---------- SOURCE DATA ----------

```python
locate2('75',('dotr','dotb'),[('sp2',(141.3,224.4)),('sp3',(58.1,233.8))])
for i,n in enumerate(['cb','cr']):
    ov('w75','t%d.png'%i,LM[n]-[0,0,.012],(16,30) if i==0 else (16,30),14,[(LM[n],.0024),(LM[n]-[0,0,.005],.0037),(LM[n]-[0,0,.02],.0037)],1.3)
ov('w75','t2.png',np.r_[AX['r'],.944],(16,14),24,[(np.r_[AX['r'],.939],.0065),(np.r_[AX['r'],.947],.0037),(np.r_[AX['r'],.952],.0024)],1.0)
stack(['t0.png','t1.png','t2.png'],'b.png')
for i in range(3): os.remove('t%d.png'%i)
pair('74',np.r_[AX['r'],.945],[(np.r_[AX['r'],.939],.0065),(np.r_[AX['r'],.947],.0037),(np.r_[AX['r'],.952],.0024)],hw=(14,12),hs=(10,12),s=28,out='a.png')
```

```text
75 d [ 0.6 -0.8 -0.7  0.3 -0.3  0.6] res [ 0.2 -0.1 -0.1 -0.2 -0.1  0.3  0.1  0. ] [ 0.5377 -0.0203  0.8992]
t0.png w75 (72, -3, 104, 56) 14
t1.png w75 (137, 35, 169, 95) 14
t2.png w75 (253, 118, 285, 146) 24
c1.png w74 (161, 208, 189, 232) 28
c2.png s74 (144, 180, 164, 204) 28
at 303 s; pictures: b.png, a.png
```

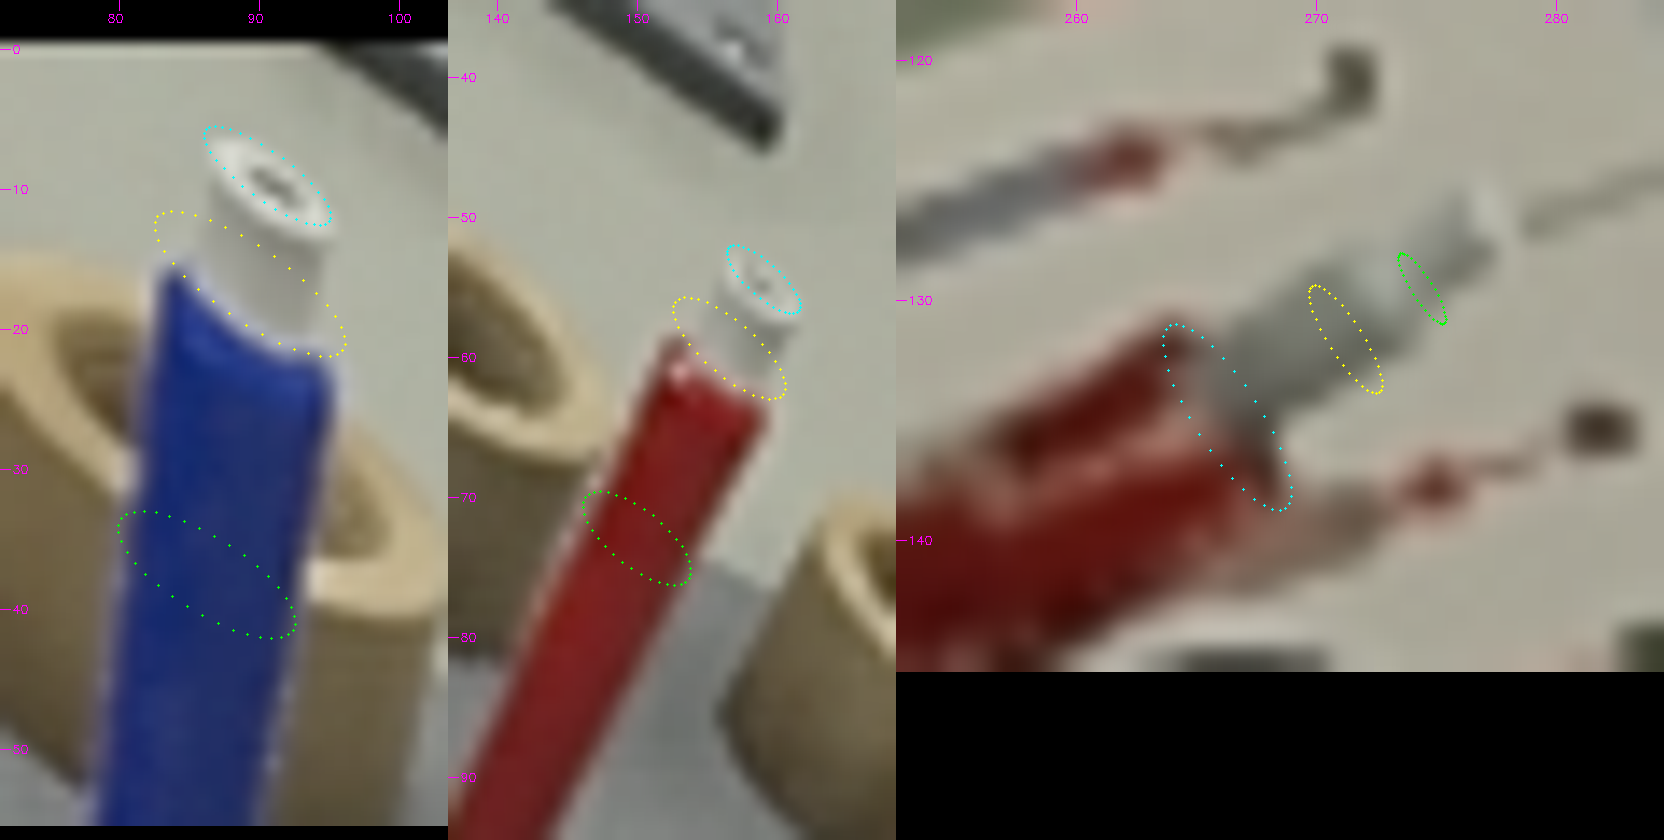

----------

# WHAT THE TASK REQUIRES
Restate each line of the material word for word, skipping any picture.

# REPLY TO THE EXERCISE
```python
locate2('75',('dotr','dotb'),[('sp2',(141.3,224.4)),('sp3',(58.1,233.8))])
for i,n in enumerate(['cb','cr']):
    ov('w75','t%d.png'%i,LM[n]-[0,0,.012],(16,30) if i==0 else (16,30),14,[(LM[n],.0024),(LM[n]-[0,0,.005],.0037),(LM[n]-[0,0,.02],.0037)],1.3)
ov('w75','t2.png',np.r_[AX['r'],.944],(16,14),24,[(np.r_[AX['r'],.939],.0065),(np.r_[AX['r'],.947],.0037),(np.r_[AX['r'],.952],.0024)],1.0)
stack(['t0.png','t1.png','t2.png'],'b.png')
for i in range(3): os.remove('t%d.png'%i)
pair('74',np.r_[AX['r'],.945],[(np.r_[AX['r'],.939],.0065),(np.r_[AX['r'],.947],.0037),(np.r_[AX['r'],.952],.0024)],hw=(14,12),hs=(10,12),s=28,out='a.png')
```

```text
75 d [ 0.6 -0.8 -0.7  0.3 -0.3  0.6] res [ 0.2 -0.1 -0.1 -0.2 -0.1  0.3  0.1  0. ] [ 0.5377 -0.0203  0.8992]
t0.png w75 (72, -3, 104, 56) 14
t1.png w75 (137, 35, 169, 95) 14
t2.png w75 (253, 118, 285, 146) 24
c1.png w74 (161, 208, 189, 232) 28
c2.png s74 (144, 180, 164, 204) 28
at 303 s; pictures: b.png, a.png
```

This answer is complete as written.